Inside a 37-degree packing area, the fish is broken down per the buyer’s instructions. For restaurants and big consumers who tend to buy the entire fish from head to tail, Spindler’s seafood merchandisers, as he calls them, don’t have to do much but vacuum-seal the whole animal, pack it on ice and box it up.
But other customers buy with specific instructions.
“We have one who orders a lot of branzino, like 30 at a time. He wants the bones out, a butterfly cut and the heads on,” Spindler said. “So that’s what we do.”
Seafood merchandisers break down the fish with dizzying speed — laying certain types over a lightbox to check for parasites — and then pass them along the production chain.
Placed on microbial-resistant backing, the fish is then vacuum-sealed, the bar code scanned again and an order name and address printed on a label. The packaged fish is placed in a box filled with ice-packs and lined with biodegradable cotton that Spindler says is great for composting.
From there, the boxes are lined up at delivery stations. Local orders around the city go out on trucks while those in other cities — anywhere in the country — are rushed to the airport, placed on a plane and picked up for delivery by a local courier or driver, sometimes even Uber Eats, Spindler, 66, said.

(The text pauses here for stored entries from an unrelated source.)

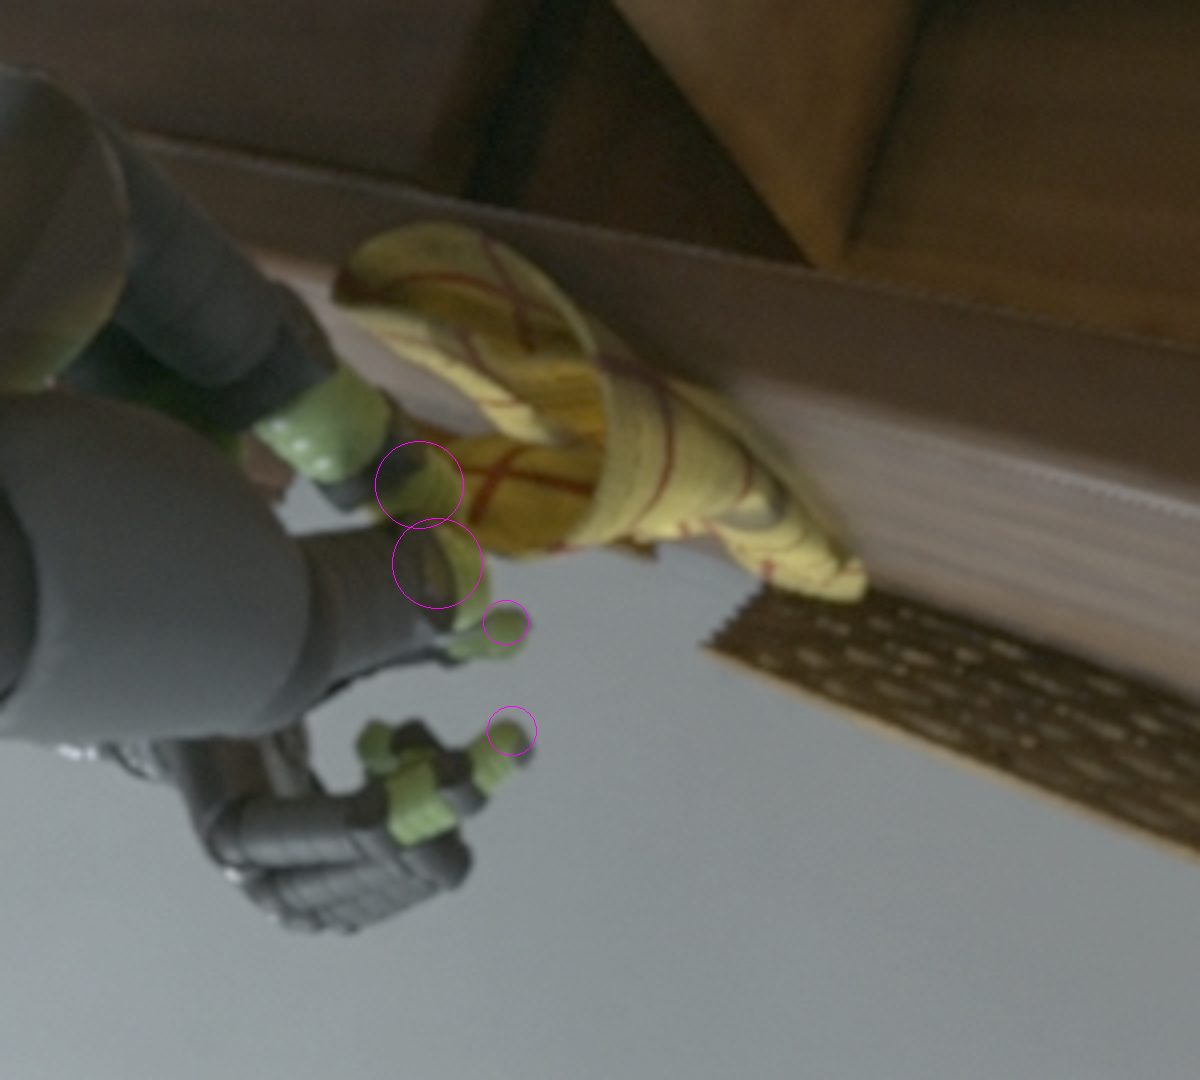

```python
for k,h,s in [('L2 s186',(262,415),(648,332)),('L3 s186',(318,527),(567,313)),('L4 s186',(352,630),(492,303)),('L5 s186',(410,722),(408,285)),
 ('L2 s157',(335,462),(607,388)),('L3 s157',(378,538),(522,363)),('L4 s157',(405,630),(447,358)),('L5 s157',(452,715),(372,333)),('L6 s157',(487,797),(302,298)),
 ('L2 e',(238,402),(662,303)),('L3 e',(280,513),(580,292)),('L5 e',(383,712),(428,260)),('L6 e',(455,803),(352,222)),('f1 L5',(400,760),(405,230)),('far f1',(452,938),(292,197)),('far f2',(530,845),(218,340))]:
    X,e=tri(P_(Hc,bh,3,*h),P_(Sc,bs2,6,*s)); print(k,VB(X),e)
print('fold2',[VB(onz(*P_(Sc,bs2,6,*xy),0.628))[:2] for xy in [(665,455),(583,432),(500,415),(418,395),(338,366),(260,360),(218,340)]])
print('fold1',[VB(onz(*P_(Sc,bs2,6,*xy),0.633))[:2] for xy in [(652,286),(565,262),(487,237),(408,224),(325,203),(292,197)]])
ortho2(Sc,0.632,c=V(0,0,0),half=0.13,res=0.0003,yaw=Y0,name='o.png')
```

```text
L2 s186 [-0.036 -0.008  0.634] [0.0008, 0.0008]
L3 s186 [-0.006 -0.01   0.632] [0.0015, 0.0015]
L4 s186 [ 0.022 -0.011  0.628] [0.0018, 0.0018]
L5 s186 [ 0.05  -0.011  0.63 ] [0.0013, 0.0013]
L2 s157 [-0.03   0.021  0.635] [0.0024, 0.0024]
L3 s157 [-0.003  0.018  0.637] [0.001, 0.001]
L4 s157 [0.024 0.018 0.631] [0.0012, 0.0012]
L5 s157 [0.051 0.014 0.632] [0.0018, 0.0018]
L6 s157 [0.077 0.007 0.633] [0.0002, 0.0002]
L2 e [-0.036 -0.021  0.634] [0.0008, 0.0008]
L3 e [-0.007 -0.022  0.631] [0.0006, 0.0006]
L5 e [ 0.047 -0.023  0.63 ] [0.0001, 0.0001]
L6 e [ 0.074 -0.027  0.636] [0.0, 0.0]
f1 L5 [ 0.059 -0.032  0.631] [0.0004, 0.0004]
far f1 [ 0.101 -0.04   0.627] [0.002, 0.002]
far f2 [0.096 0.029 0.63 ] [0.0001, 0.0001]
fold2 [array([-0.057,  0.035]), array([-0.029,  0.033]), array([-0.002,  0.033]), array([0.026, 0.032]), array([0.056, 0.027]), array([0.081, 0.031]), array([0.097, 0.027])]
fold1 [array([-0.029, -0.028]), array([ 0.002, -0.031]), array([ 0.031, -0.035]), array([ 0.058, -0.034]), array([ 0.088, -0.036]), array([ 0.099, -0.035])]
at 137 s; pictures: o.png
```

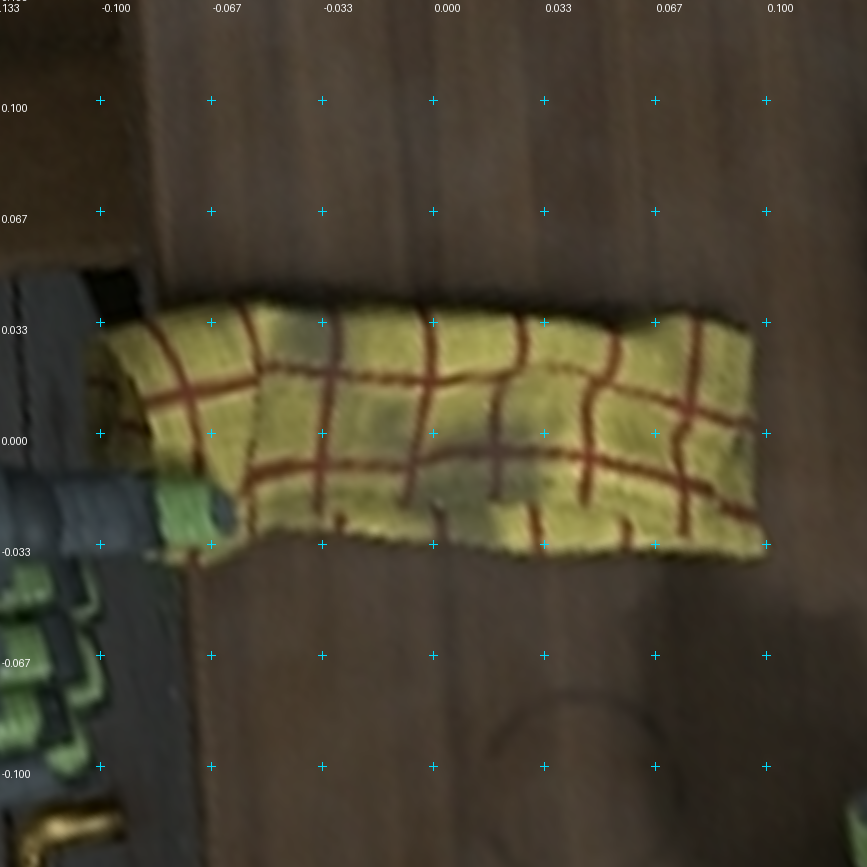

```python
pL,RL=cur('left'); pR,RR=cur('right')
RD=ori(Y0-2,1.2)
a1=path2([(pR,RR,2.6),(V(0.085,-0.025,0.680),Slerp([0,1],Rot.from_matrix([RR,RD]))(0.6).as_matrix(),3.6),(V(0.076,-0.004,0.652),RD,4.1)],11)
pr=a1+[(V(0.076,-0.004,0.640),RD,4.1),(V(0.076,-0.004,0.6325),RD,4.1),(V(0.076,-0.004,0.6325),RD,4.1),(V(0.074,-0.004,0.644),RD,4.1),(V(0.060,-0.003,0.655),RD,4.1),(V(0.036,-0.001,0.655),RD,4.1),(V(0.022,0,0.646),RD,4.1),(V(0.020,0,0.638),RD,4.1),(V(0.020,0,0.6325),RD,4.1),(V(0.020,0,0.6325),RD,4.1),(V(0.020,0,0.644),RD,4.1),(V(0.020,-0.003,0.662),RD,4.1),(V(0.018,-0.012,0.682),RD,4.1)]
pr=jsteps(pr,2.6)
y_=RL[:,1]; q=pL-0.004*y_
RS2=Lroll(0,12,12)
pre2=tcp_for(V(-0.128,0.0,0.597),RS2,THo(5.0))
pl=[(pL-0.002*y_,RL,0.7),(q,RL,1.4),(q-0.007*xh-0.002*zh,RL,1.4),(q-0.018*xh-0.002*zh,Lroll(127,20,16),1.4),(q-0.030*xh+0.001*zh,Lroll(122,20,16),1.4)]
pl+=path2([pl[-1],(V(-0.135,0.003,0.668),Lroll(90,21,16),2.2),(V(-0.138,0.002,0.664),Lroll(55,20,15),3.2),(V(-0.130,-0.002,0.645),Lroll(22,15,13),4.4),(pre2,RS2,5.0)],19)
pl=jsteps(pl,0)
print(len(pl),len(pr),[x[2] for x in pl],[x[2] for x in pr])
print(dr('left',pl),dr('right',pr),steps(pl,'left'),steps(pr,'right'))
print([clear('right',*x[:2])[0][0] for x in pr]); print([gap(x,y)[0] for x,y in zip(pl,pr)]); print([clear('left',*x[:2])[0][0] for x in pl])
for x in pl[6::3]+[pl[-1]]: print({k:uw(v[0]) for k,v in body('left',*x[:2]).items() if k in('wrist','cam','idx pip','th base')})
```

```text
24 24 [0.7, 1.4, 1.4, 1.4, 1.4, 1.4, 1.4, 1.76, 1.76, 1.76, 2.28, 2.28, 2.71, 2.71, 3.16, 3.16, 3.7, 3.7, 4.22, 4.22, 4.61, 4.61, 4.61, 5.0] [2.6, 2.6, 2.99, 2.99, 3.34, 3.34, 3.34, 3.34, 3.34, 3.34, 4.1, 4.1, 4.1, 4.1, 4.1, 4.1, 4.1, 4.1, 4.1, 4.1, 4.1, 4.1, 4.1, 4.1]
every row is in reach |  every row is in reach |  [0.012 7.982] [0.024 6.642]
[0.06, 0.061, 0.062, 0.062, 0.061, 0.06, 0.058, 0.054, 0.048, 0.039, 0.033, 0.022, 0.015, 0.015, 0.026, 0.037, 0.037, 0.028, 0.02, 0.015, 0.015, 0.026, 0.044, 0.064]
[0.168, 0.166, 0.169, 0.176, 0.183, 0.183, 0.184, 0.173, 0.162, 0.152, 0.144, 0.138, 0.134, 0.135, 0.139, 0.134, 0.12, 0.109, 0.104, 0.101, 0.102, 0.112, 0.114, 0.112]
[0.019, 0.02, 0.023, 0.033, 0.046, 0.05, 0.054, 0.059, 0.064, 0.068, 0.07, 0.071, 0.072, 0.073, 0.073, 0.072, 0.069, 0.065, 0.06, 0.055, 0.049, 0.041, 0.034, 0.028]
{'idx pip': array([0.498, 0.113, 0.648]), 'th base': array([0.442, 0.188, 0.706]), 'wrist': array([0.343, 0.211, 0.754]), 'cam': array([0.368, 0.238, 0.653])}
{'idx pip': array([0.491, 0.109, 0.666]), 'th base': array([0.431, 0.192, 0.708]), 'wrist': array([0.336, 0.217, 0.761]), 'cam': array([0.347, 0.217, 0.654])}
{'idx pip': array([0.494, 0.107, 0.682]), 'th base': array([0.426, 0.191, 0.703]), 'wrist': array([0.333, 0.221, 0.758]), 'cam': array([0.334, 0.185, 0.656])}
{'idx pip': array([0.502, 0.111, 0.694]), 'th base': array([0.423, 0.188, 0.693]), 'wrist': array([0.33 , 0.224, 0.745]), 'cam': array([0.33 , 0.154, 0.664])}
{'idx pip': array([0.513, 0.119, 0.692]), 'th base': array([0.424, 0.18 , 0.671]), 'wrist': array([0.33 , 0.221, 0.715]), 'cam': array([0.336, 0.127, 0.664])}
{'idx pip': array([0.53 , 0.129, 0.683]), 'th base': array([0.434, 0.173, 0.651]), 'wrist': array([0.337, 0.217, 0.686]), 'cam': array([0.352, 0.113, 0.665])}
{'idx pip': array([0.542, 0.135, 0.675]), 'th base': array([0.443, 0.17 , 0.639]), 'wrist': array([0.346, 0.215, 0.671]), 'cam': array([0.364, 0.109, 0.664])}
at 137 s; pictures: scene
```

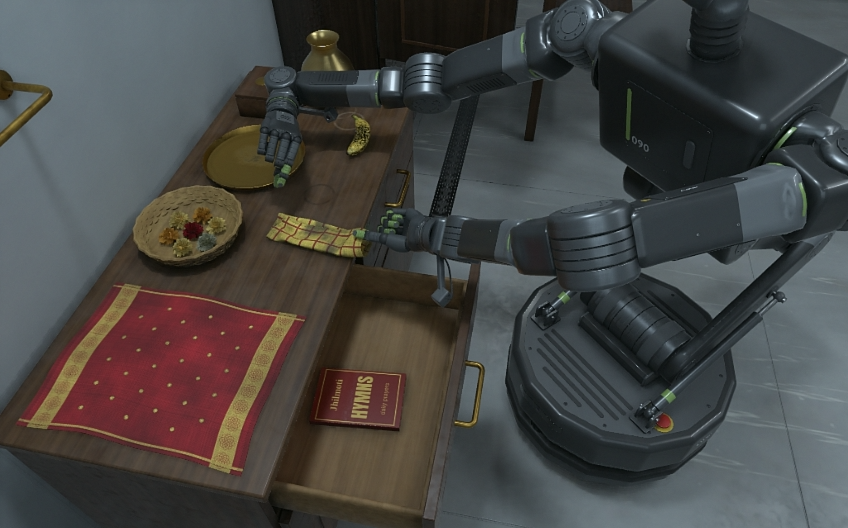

The company’s success has translated into a new future for Greg “Flash” Jacobus, 37, who was struggling with part-time gigs before he found employment as a seafood merchandiser.
“The hours are actually great, it lets me spend time with my daughter Brooklynn,” said Jacobus.
“I had no experience in this and they trained me in everything,” he said.
Crystal Gometz, 29, hired two weeks ago, said she’s looking forward to learning to fillet fish.
“They haven’t really taught me knife skills yet — I can butterfly, that’s it,” she laughed.
But the mother of two said she was most eager to make her first 401k contribution.
“I’ve never had a job that offered that before plus benefits,” she said, “and I can’t wait to get started.”